Since then, Ms. Barrero has been kept under house arrest in Cuba, then expelled from the country. She is here in Norway, speaking. And it is a pleasure to see her, and hear her. Many young people in Cuba are sick and tired of the dictatorship — even more sick and tired, possibly, than the old people are. They see that millions upon millions of people, including in Latin America, are leading normal lives, in free societies, or relatively free ones. Why should they be deprived of the same? Why should they have to live under one of the few remaining Communist dictatorships in all the world? Fidel and Che and the rest set up shop such a long time ago. The shop must be closed, or destroyed, at long last.

• I meet a friend of mine, a Uyghur American. She is so fed up. For six years, she says, Uyghurs abroad have been explaining the Uyghur situation to the world at large. What’s a Uyghur? How do you pronounce “Uyghur”? How do they differ from the ethnic majority in China? Etc. The U.S. State Department, among other institutions and bodies, has described Beijing’s persecution of the Uyghurs as a “genocide.” Yet no real action is taken. My friend is so sick of talking. Enough talking, she says. She is ready for her people to be a cause — a worldwide cause — as the Ukrainians are. The Uyghurs are facing an emergency, just as the Ukrainians are.
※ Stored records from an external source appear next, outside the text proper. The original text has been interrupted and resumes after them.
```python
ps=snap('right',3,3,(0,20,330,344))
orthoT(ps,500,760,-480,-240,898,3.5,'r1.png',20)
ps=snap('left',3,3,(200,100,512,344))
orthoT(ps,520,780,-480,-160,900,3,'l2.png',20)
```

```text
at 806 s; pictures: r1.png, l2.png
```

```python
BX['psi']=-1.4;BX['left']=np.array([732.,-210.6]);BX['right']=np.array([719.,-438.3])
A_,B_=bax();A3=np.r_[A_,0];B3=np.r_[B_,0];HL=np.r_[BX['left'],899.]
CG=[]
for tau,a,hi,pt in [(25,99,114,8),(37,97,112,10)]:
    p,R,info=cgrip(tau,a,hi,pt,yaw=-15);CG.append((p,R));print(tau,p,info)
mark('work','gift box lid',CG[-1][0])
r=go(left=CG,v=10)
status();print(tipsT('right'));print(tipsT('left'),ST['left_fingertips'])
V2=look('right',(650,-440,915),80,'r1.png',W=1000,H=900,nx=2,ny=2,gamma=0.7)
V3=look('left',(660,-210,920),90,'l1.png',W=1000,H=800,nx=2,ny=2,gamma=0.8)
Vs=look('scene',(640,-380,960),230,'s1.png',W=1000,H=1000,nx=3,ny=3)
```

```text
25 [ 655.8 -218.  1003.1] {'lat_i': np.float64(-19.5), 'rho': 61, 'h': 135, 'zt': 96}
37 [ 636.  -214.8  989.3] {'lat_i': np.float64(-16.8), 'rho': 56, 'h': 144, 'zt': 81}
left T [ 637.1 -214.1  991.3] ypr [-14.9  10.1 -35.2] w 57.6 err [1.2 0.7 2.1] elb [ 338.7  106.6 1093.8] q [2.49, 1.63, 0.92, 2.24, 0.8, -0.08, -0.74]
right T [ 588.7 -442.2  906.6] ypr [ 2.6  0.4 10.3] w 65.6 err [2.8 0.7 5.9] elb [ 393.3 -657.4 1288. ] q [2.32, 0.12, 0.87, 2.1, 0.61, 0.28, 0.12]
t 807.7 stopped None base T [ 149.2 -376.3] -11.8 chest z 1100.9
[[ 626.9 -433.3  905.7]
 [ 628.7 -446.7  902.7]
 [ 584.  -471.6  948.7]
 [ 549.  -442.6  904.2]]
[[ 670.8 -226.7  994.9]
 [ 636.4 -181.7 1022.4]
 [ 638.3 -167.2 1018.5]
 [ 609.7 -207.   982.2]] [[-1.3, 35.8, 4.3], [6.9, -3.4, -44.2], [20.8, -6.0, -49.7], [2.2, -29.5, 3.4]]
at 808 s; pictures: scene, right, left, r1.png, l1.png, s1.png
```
The frustration of my friend, I understand. Easily. I also think of the Syrians . . .

• Omar Alshogre is an amazing young man. He is a student at Georgetown University — vibrant; winsome. He was a political prisoner in his native Syria, subjected to any number of horrors. To have kept his sanity is an achievement. Before he was released, he underwent a mock execution. Understand: He thought it was a real execution. He thought he was going to die. Instead . . .

Anyway, an amazing, heart-in-throat story. I could not help thinking of Tosca, the Puccini opera. The prisoner, Cavaradossi, is told that there will be a mock execution. He has to play along. Then he will escape, with his beloved, Floria Tosca. And yet — the execution squad kills him for real.

It is wonderful to see Omar, alive and ready to tackle the world, for years to come.

• A concert hall ought to have a musical performance, and there is one — more than one, actually — on the stage here at the Freedom Forum. The one I have in mind is by Lynn Adib, a singer-songwriter born and raised in Damascus. A beautiful performer.

• There is also a comedian — Sakdiyah Ma’ruf, a woman from Indonesia. She is a “hijabi” (one who wears a hijab). She grew up in a conservative religious community, she tells us. So, the pandemic was not such a big deal. Stay at home? And if you have to go outside, cover up? Why, millions of women are experts at that . . .

A little laughter is a life necessity.